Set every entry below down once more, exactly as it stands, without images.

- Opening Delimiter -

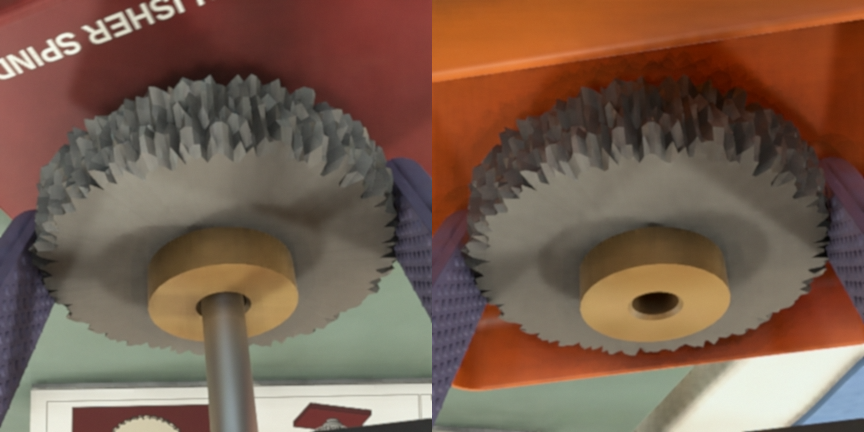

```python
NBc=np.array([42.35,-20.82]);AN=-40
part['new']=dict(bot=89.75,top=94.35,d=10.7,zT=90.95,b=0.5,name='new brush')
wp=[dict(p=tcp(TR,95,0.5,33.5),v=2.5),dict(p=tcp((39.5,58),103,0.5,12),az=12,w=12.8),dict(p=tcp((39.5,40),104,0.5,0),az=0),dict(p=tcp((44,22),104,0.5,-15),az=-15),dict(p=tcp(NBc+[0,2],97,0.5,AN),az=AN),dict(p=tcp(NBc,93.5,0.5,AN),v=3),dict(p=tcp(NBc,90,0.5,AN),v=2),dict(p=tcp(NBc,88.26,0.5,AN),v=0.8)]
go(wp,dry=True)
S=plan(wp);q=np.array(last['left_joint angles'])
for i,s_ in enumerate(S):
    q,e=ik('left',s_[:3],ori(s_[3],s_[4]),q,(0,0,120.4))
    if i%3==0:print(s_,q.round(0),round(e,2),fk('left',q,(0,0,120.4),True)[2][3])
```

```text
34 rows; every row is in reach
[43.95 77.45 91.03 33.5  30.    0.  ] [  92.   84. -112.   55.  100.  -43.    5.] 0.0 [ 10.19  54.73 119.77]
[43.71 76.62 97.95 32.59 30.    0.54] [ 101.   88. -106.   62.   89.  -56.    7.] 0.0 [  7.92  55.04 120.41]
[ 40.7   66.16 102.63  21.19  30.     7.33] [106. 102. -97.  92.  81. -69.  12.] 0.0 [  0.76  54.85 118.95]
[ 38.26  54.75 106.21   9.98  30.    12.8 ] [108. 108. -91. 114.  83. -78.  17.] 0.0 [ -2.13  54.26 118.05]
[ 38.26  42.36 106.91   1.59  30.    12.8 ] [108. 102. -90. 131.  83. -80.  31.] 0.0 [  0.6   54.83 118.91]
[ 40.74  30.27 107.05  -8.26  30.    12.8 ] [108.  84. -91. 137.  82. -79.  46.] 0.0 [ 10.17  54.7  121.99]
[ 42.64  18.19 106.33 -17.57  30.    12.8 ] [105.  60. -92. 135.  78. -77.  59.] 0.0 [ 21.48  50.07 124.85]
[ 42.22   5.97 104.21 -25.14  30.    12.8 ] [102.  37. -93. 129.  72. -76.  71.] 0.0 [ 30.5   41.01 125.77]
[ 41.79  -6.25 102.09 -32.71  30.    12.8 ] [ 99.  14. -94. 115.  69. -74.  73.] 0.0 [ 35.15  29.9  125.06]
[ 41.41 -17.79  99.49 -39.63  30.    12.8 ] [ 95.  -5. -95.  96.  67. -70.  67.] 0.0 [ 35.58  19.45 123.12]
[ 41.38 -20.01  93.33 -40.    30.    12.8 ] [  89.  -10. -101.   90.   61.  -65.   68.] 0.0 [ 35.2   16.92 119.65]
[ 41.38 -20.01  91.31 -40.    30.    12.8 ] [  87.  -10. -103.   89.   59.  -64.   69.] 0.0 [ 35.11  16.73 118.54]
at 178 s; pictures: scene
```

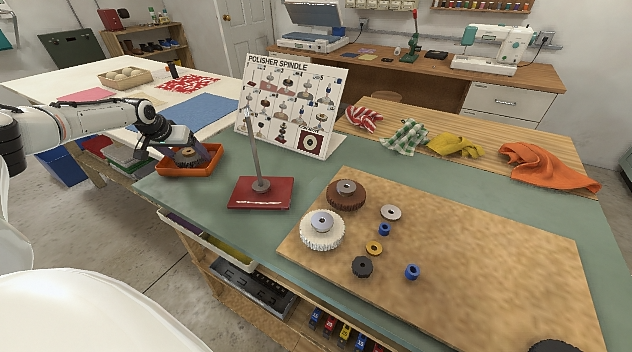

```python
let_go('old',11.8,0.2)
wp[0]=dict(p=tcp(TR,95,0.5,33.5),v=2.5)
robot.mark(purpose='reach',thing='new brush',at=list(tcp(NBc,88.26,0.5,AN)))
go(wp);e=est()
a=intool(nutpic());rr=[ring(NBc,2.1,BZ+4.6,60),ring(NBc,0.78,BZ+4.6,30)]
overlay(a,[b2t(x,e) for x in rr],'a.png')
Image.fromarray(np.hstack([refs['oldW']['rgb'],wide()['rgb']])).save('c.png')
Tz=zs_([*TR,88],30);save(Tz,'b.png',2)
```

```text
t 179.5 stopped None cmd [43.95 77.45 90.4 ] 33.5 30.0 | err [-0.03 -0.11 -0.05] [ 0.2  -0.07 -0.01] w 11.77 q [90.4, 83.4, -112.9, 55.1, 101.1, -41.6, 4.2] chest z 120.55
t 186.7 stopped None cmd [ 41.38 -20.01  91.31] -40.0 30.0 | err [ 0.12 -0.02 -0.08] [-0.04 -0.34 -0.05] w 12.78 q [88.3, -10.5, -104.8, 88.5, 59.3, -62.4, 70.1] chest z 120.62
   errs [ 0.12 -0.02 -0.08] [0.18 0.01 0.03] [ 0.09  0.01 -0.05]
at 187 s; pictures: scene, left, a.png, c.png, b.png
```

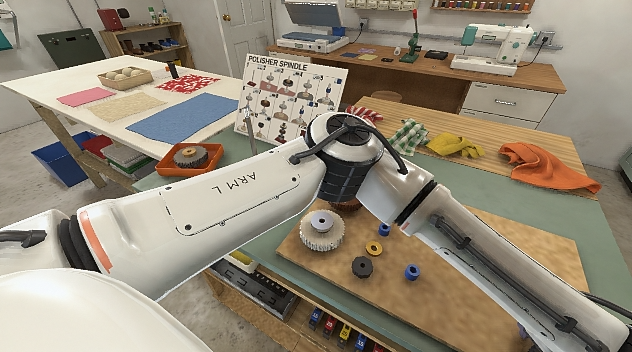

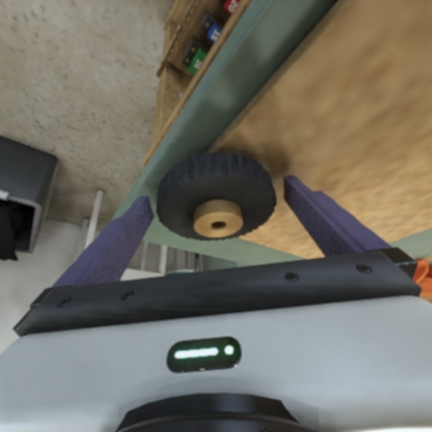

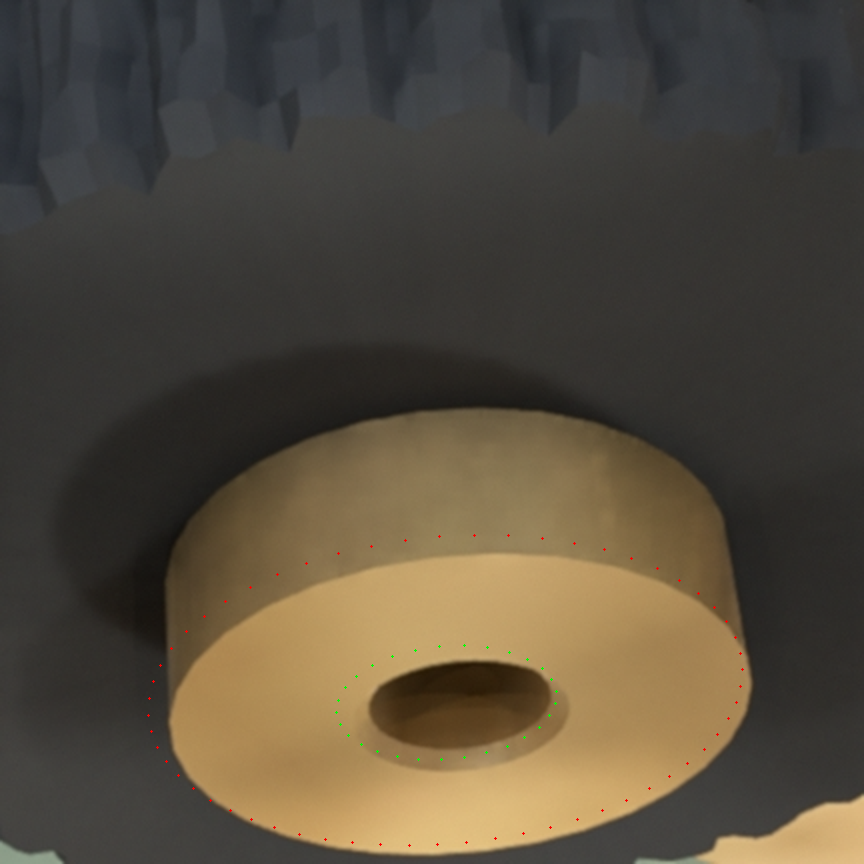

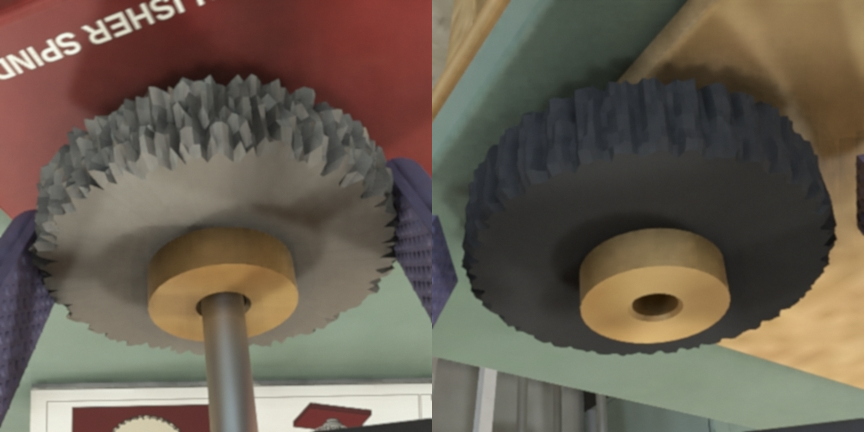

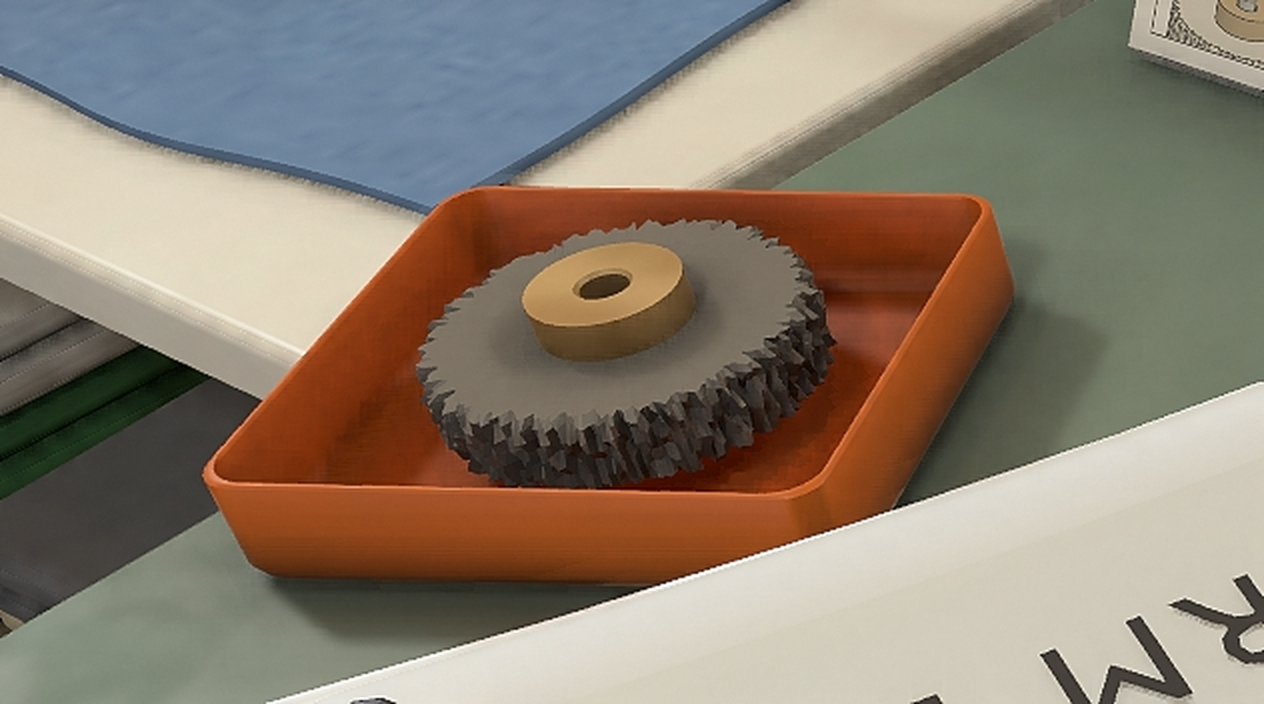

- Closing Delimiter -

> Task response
```python
NBc=np.array([42.35,-20.82]);AN=-40
part['new']=dict(bot=89.75,top=94.35,d=10.7,zT=90.95,b=0.5,name='new brush')
wp=[dict(p=tcp(TR,95,0.5,33.5),v=2.5),dict(p=tcp((39.5,58),103,0.5,12),az=12,w=12.8),dict(p=tcp((39.5,40),104,0.5,0),az=0),dict(p=tcp((44,22),104,0.5,-15),az=-15),dict(p=tcp(NBc+[0,2],97,0.5,AN),az=AN),dict(p=tcp(NBc,93.5,0.5,AN),v=3),dict(p=tcp(NBc,90,0.5,AN),v=2),dict(p=tcp(NBc,88.26,0.5,AN),v=0.8)]
go(wp,dry=True)
S=plan(wp);q=np.array(last['left_joint angles'])
for i,s_ in enumerate(S):
    q,e=ik('left',s_[:3],ori(s_[3],s_[4]),q,(0,0,120.4))
    if i%3==0:print(s_,q.round(0),round(e,2),fk('left',q,(0,0,120.4),True)[2][3])
```

```text
34 rows; every row is in reach
[43.95 77.45 91.03 33.5  30.    0.  ] [  92.   84. -112.   55.  100.  -43.    5.] 0.0 [ 10.19  54.73 119.77]
[43.71 76.62 97.95 32.59 30.    0.54] [ 101.   88. -106.   62.   89.  -56.    7.] 0.0 [  7.92  55.04 120.41]
[ 40.7   66.16 102.63  21.19  30.     7.33] [106. 102. -97.  92.  81. -69.  12.] 0.0 [  0.76  54.85 118.95]
[ 38.26  54.75 106.21   9.98  30.    12.8 ] [108. 108. -91. 114.  83. -78.  17.] 0.0 [ -2.13  54.26 118.05]
[ 38.26  42.36 106.91   1.59  30.    12.8 ] [108. 102. -90. 131.  83. -80.  31.] 0.0 [  0.6   54.83 118.91]
[ 40.74  30.27 107.05  -8.26  30.    12.8 ] [108.  84. -91. 137.  82. -79.  46.] 0.0 [ 10.17  54.7  121.99]
[ 42.64  18.19 106.33 -17.57  30.    12.8 ] [105.  60. -92. 135.  78. -77.  59.] 0.0 [ 21.48  50.07 124.85]
[ 42.22   5.97 104.21 -25.14  30.    12.8 ] [102.  37. -93. 129.  72. -76.  71.] 0.0 [ 30.5   41.01 125.77]
[ 41.79  -6.25 102.09 -32.71  30.    12.8 ] [ 99.  14. -94. 115.  69. -74.  73.] 0.0 [ 35.15  29.9  125.06]
[ 41.41 -17.79  99.49 -39.63  30.    12.8 ] [ 95.  -5. -95.  96.  67. -70.  67.] 0.0 [ 35.58  19.45 123.12]
[ 41.38 -20.01  93.33 -40.    30.    12.8 ] [  89.  -10. -101.   90.   61.  -65.   68.] 0.0 [ 35.2   16.92 119.65]
[ 41.38 -20.01  91.31 -40.    30.    12.8 ] [  87.  -10. -103.   89.   59.  -64.   69.] 0.0 [ 35.11  16.73 118.54]
at 178 s; pictures: scene
```


```python
let_go('old',11.8,0.2)
wp[0]=dict(p=tcp(TR,95,0.5,33.5),v=2.5)
robot.mark(purpose='reach',thing='new brush',at=list(tcp(NBc,88.26,0.5,AN)))
go(wp);e=est()
a=intool(nutpic());rr=[ring(NBc,2.1,BZ+4.6,60),ring(NBc,0.78,BZ+4.6,30)]
overlay(a,[b2t(x,e) for x in rr],'a.png')
Image.fromarray(np.hstack([refs['oldW']['rgb'],wide()['rgb']])).save('c.png')
Tz=zs_([*TR,88],30);save(Tz,'b.png',2)
```

```text
t 179.5 stopped None cmd [43.95 77.45 90.4 ] 33.5 30.0 | err [-0.03 -0.11 -0.05] [ 0.2  -0.07 -0.01] w 11.77 q [90.4, 83.4, -112.9, 55.1, 101.1, -41.6, 4.2] chest z 120.55
t 186.7 stopped None cmd [ 41.38 -20.01  91.31] -40.0 30.0 | err [ 0.12 -0.02 -0.08] [-0.04 -0.34 -0.05] w 12.78 q [88.3, -10.5, -104.8, 88.5, 59.3, -62.4, 70.1] chest z 120.62
   errs [ 0.12 -0.02 -0.08] [0.18 0.01 0.03] [ 0.09  0.01 -0.05]
at 187 s; pictures: scene, left, a.png, c.png, b.png
```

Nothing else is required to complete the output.